Sie ist Leiterin der Abteilung „Funktionelle Barriereschichten“ am Fraunhofer ISC.
In den letzten Jahren haben besonders die Hybridpolymere (ORMOCERe) mit Barrierewirkung gegenüber Gasen, Wasserdampf und Aromastoffen von sich reden gemacht. Diese ORMOCERe können für komplexe Spezialanforderungen im Verpackungsbereich angepasst werden.
Frau Dr. Amberg-Schwab und ihr Team haben die Materialklasse der Hybridpolymere weiterentwickelt zu den bioORMOCERen, die sich durch Bio-Abbaubarkeit, exzellente Barrierewirkung und weitere funktionelle Eigenschaften auszeichnen.
Für ihre Entwicklungsarbeiten im Bereich der antimikrobiellen Beschichtungen erhielt sie 2005 den ICE Preis (International Coating Exhibition).
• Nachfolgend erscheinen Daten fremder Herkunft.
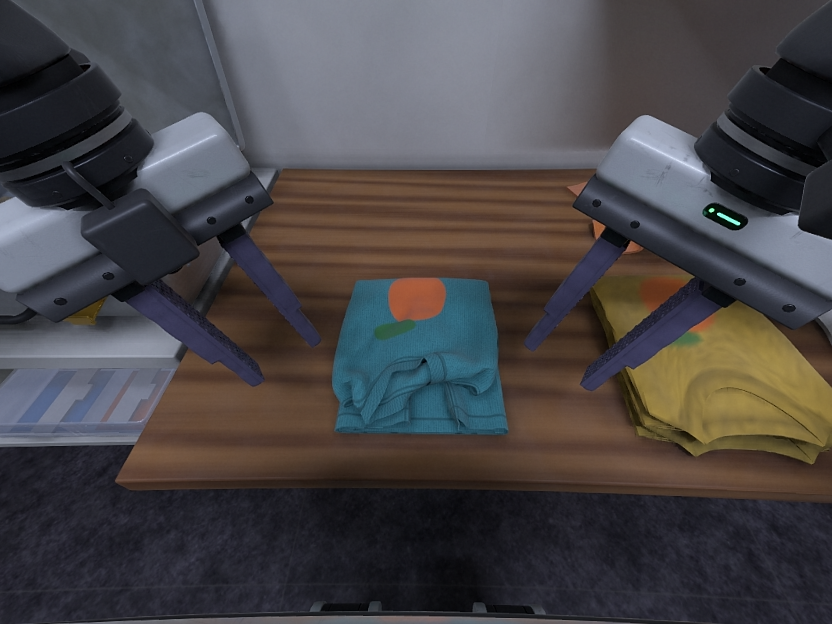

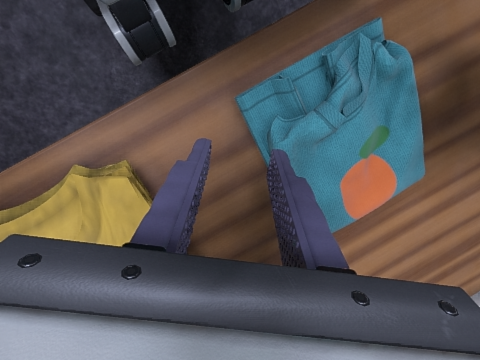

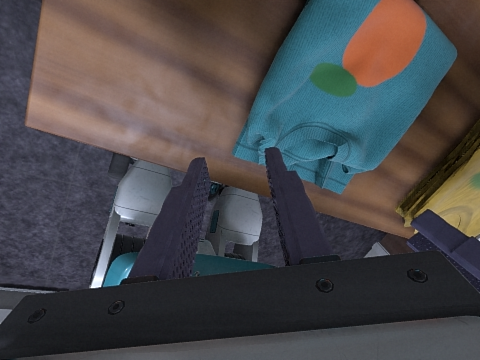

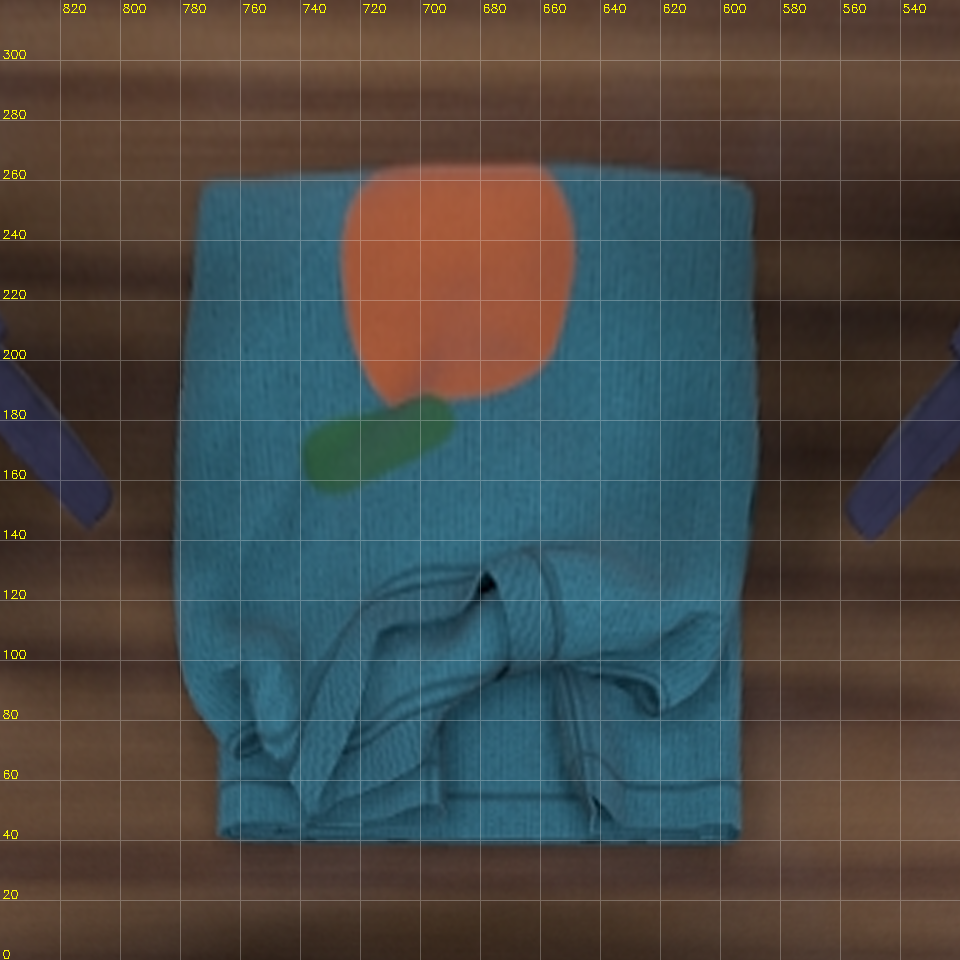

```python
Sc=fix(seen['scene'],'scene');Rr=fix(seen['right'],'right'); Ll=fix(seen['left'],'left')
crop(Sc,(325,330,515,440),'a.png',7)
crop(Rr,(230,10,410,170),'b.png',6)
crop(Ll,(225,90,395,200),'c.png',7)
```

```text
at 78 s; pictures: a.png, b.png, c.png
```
Im Jahr 2011 konnte sie den Fraunhofer-Preis für ihre Entwicklungsarbeiten zu low-cost Barrierefolien für die Verkapselung von Solarzellen entgegennehmen. Dieser Preis wird seit 1978 jährlich von der Fraunhofer-Gesellschaft für herausragende wissenschaftliche Leistungen an Fraunhofer-Mitarbeitende verliehen, die zur anwendungsorientierten Problemlösung führten.
2018 hat sie den „New Plastics Innovation Prize“ der Ellen-MacArthur-Foundation für die Entwicklung der bioORMOCERe gewonnen, der ihr am Rande des Weltwirtschaftsforums in Davos in der Kategorie Circular Materials Challenge verliehen wurde.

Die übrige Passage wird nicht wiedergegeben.